La Casa dell’Oblio – Galileo Chini (1933)

Nella villa di Settignano per compiacere a un de’ miei spiriti all’ora dominante io ritrovava senza sforzo i costumi e i gusti d’un signore del Rinascimento, fra cani cavalli e belli arredi.

Nel 1898, Gabriele d’Annunzio diviene inquilino di una bella villa a Settignano (FI), che tanta parte avrebbe avuto nel suo privato e nella sua arte.

La dimora gli era stata consigliata da Benigno Palmerio (successivamente autore di: Con d’Annunzio alla Capponcina), amico abruzzese che presto ne diviene il tuttofare. D’Annunzio richiede di entrare nella sua nuova casa, trovandola spoglia per arredarla a proprio gusto e sarà, proprio, l’interno di quelle mura a veder nascere la parte più cospicua del suo lascito letterario.

Durante il periodo fiorentino, Eleonora Duse vive anni indimenticabili e tormentati nelle vicinanze del Vate, occupando la vicina dimora, ribattezzata Porziuncola. L’idillio, tuttavia, viene bruscamente interrotto dal Poeta che le preferisce Alessandra di Rudinì, ospite della Capponcina dal 1903 al 1907.

La Duse avrà, in seguito, modo di ricordare il loro rapporto in questi termini: Gli perdono di avermi sfruttata, rovinata, umiliata. Gli perdono tutto perché lo ho amato.
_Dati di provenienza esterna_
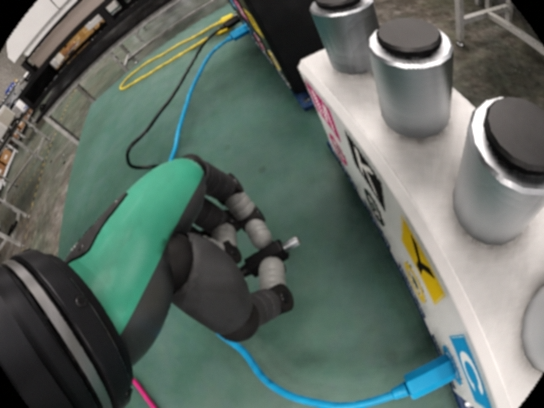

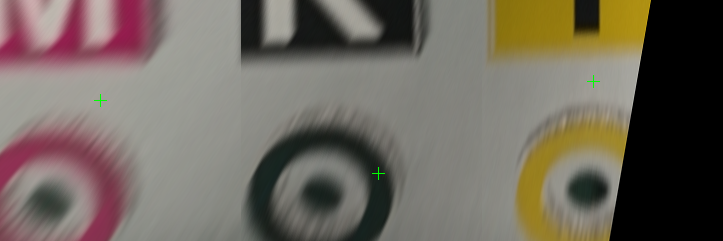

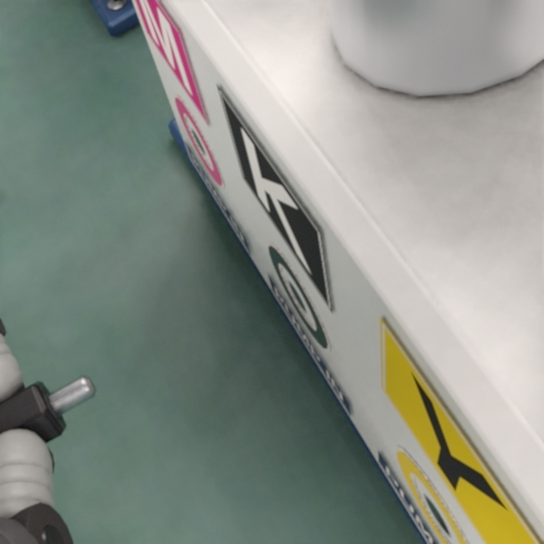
Il loro vissuto, più volte al centro di studi accademici, analisi di carteggi e romanzi, trova singolare ribalta, in una tela di Galileo Chini (Firenze 1873-1956), in cui ritrae il buen retiro che l’attrice sceglie per sanare le ferite, in Versilia. Il dipinto riporta, in modo del tutto inusuale per il pittore simbolista, una precisazione a matita sul retro, tramite la quale esplica il turbolento momento relativo alla fine dell’amore tra la Divina e d’Annunzio, tracciando anche una breve mappa dell’area in cui è ubicata l’abitazione.

Il quadro raffigura, infatti, la così detta Casa Gialla, vista da un’angolazione che – idealmente – vuole ricordare quella goduta da chi si ritrovi ad ammirarla di sottecchi. Quasi un dialogo silenzioso, struggente e malinconico tra un amore che fu, osservato da un altro, appena sbocciato.
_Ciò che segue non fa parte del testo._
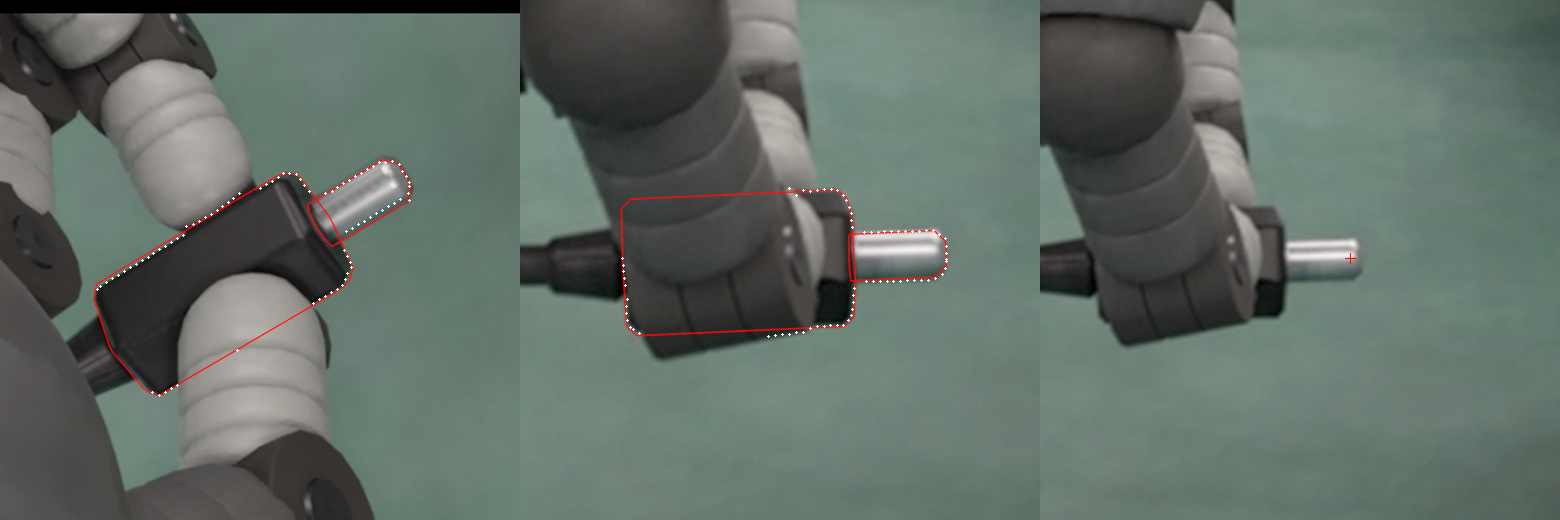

L’opera è estremamente evocativa ed il volubile cuore del Vate sembra essere racchiuso da Chini nell’oleandro in fiore, il quale – con un colpo da maestro e giocando di chiaroscuri – è posto in primo piano, ma all’ombra; mentre la dimora della Duse è pienamente colpita dalla luce pomeridiana.

Chini prende le parti dell’attrice e non approva la scelta del Poeta? Così parrebbe… si pensi anche alla netta linea di separazione marcata dalla staccionata terminante con un cancello lasciato (volutamente? Inconsciamente?) socchiuso.

L’apparente quiete nella pennellata di Chini, tuttavia, altro non è che un inganno per osservatori distratti. Ogni dettaglio – invece – a partire dal titolo: La Casa dell’Oblio (1933), è simbolo, ogni ombra indizio della passione perduta, ma destinata all’eternità.